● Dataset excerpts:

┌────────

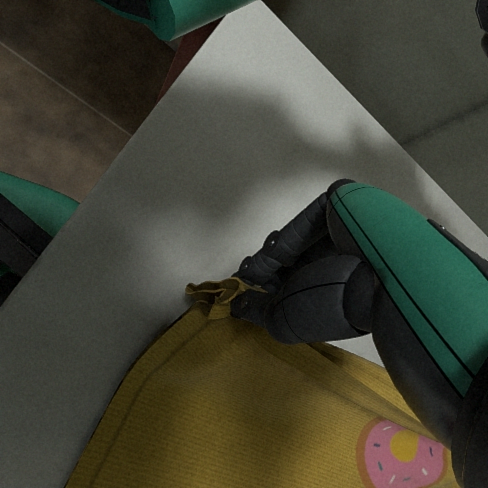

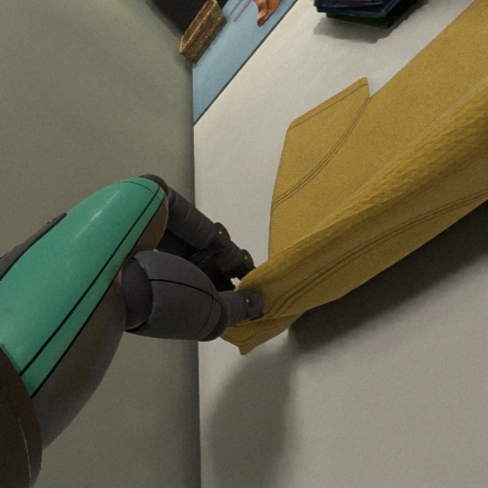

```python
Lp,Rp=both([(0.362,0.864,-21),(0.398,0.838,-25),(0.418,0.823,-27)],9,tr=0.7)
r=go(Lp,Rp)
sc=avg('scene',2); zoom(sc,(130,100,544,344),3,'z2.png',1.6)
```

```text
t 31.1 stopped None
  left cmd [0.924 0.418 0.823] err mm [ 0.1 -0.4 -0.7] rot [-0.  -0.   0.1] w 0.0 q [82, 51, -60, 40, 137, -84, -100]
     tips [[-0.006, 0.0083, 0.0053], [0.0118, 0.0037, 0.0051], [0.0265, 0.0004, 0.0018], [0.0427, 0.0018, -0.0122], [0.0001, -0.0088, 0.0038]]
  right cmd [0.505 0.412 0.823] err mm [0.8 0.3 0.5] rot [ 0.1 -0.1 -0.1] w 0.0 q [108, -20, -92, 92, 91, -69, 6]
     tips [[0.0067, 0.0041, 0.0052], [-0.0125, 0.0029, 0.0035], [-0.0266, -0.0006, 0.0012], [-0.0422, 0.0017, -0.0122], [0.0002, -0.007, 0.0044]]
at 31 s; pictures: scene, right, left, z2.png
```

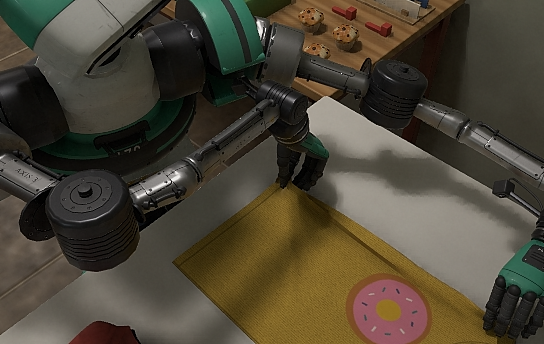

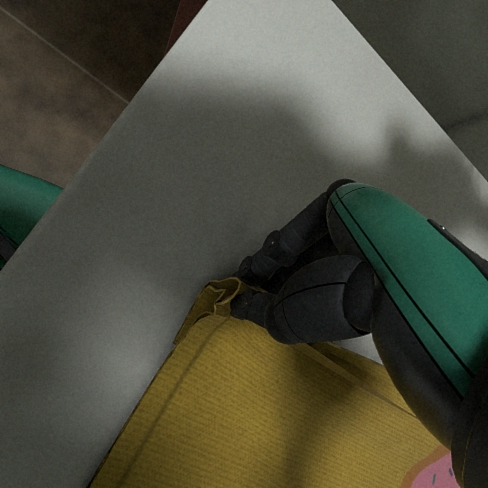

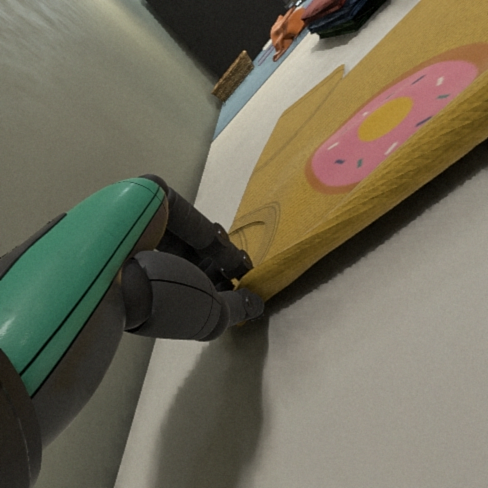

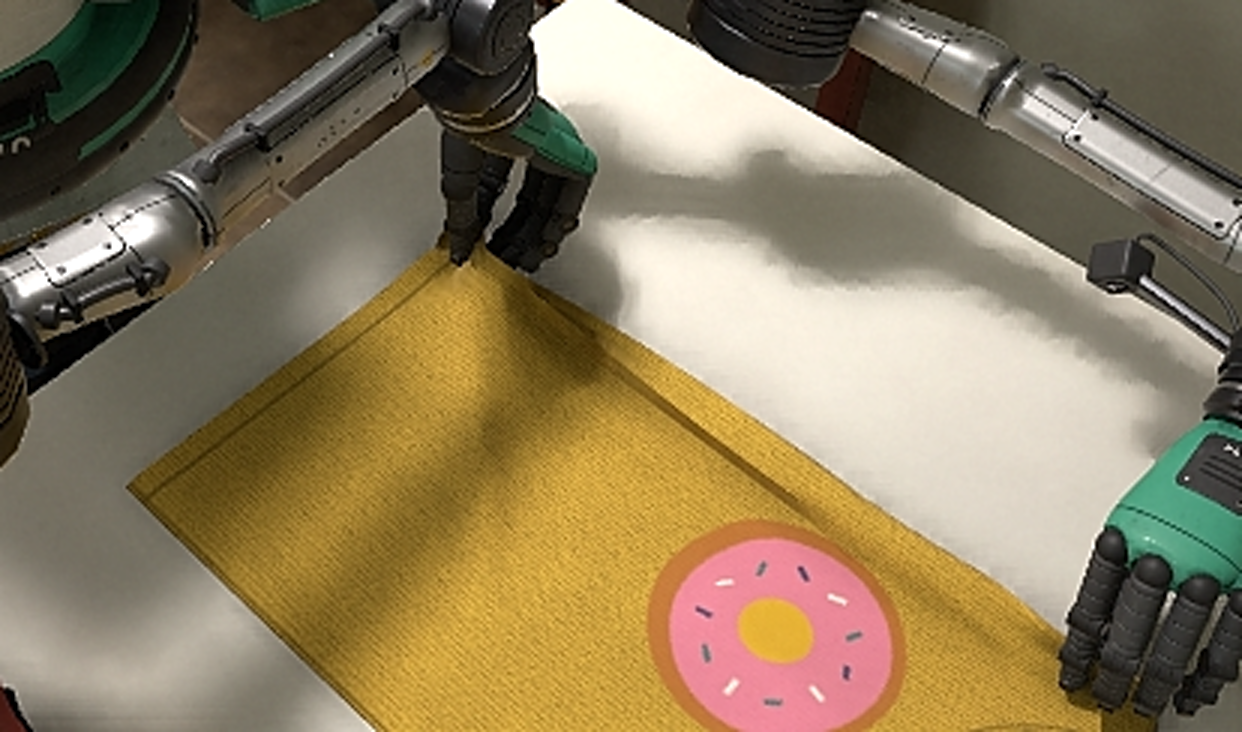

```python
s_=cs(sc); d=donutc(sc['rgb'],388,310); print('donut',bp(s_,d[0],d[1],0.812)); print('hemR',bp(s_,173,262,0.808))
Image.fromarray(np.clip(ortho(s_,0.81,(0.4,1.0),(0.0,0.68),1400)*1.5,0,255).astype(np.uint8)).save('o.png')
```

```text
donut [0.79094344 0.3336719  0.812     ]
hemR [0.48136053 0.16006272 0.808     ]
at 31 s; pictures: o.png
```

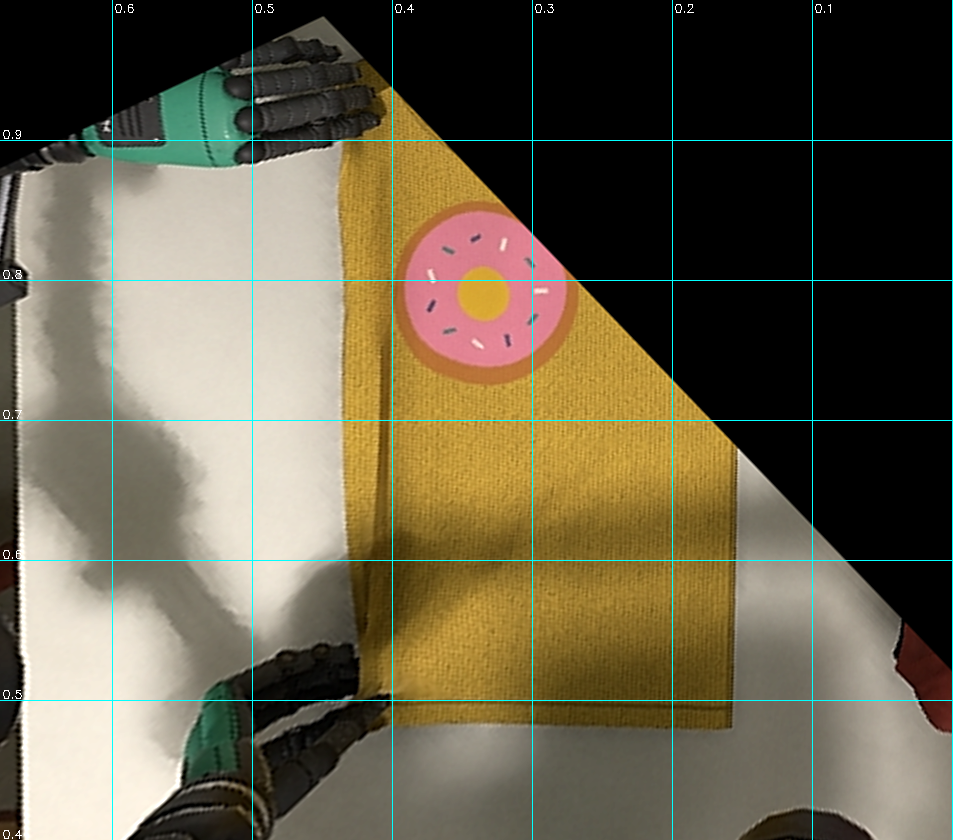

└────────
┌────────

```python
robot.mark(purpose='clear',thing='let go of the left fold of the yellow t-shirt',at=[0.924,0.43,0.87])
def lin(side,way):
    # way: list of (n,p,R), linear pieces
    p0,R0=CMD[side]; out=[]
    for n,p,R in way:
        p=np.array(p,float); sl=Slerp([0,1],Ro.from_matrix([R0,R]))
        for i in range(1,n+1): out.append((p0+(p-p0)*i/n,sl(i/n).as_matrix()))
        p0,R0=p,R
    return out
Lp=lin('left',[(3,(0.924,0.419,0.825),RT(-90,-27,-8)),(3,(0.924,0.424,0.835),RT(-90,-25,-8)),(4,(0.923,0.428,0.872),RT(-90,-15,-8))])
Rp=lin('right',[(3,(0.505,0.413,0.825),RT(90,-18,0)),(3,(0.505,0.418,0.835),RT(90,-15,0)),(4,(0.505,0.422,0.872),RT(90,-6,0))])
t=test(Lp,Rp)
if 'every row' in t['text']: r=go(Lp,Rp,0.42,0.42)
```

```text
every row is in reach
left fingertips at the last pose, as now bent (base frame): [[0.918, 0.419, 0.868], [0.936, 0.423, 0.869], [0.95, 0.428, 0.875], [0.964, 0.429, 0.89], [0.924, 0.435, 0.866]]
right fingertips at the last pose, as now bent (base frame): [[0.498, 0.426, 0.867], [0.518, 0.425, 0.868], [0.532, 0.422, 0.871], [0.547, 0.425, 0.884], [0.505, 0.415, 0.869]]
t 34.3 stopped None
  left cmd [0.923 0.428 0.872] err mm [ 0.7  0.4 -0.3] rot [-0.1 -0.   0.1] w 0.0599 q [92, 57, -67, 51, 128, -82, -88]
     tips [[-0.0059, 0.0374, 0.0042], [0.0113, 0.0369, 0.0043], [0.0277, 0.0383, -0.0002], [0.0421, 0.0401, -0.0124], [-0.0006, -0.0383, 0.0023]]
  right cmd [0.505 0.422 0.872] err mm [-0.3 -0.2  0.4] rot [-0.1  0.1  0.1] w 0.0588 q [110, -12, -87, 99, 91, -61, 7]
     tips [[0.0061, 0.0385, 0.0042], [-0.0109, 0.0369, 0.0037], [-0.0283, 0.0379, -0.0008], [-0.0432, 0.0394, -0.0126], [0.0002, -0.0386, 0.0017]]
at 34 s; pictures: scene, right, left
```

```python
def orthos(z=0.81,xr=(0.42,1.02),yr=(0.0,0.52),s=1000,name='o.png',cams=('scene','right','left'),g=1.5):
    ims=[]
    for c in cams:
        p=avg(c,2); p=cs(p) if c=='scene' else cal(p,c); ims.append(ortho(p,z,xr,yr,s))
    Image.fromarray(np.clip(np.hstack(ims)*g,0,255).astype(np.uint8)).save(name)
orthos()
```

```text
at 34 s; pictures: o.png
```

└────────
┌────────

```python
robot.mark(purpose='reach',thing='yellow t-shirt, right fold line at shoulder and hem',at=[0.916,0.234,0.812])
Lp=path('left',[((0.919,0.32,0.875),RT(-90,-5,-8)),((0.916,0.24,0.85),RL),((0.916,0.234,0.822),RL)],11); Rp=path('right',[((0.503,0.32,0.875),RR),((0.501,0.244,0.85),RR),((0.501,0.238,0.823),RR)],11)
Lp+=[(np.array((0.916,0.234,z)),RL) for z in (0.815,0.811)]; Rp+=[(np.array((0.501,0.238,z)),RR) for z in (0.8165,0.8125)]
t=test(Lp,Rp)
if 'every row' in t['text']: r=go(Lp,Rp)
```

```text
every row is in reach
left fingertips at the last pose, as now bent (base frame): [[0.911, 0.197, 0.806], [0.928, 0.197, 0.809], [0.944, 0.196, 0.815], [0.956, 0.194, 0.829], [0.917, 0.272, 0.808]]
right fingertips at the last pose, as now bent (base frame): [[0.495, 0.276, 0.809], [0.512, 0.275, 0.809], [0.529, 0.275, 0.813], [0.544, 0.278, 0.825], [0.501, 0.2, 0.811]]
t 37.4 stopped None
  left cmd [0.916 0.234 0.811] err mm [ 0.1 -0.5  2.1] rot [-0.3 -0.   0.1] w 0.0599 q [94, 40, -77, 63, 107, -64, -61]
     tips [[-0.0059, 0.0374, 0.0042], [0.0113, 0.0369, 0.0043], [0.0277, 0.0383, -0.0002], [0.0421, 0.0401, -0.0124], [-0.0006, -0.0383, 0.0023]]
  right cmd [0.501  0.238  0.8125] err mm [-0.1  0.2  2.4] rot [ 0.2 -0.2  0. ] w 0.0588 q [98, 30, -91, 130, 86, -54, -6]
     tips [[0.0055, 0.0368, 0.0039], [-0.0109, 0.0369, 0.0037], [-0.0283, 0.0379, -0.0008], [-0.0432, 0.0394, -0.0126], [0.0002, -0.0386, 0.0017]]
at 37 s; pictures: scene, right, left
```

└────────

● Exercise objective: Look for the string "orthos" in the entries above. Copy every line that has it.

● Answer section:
def orthos(z=0.81,xr=(0.42,1.02),yr=(0.0,0.52),s=1000,name='o.png',cams=('scene','right','left'),g=1.5):
orthos()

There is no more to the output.